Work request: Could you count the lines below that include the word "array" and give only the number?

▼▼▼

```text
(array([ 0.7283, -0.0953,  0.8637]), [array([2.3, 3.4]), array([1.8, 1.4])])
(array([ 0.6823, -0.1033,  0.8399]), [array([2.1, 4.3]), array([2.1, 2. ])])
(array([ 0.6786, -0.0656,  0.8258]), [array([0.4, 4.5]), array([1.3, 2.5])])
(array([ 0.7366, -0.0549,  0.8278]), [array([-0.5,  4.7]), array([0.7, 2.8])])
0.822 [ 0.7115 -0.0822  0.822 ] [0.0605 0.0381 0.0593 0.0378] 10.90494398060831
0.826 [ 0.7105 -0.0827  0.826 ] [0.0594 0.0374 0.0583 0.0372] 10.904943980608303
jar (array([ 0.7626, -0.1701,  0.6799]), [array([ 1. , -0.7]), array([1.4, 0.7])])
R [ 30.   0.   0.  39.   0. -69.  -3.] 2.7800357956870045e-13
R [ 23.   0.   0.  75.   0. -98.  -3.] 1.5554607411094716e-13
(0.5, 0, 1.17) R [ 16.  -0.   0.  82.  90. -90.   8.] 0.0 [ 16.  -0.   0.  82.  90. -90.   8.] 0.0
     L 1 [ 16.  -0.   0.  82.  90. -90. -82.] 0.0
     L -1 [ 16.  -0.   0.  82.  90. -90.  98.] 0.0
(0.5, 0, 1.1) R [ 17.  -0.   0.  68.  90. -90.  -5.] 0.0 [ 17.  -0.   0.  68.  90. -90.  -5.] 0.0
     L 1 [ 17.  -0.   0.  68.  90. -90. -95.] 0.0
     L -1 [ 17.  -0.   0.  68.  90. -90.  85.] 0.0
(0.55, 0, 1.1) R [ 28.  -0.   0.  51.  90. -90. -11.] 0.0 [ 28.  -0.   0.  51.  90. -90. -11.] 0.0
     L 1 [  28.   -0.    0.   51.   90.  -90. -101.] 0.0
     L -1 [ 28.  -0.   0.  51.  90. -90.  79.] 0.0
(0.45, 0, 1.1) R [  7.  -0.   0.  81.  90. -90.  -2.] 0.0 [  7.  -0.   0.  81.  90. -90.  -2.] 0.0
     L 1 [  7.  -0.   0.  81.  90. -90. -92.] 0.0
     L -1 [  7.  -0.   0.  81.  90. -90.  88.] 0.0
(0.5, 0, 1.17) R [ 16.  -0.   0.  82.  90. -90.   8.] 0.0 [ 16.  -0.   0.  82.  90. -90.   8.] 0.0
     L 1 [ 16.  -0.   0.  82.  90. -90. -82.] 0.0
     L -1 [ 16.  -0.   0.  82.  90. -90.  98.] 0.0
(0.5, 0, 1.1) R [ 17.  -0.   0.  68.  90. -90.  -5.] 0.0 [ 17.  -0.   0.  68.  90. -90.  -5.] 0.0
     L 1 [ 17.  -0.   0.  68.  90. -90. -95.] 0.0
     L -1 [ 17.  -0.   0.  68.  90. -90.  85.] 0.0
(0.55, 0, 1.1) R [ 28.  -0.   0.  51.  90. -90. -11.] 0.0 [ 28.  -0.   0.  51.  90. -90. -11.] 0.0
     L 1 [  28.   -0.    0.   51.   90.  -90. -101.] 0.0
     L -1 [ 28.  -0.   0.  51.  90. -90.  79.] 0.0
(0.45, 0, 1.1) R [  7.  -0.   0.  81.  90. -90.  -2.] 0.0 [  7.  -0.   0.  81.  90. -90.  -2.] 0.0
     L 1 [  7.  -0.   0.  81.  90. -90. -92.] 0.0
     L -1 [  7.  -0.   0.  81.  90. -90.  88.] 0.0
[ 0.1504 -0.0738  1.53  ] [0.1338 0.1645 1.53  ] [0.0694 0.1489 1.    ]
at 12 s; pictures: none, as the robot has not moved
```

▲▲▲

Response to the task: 5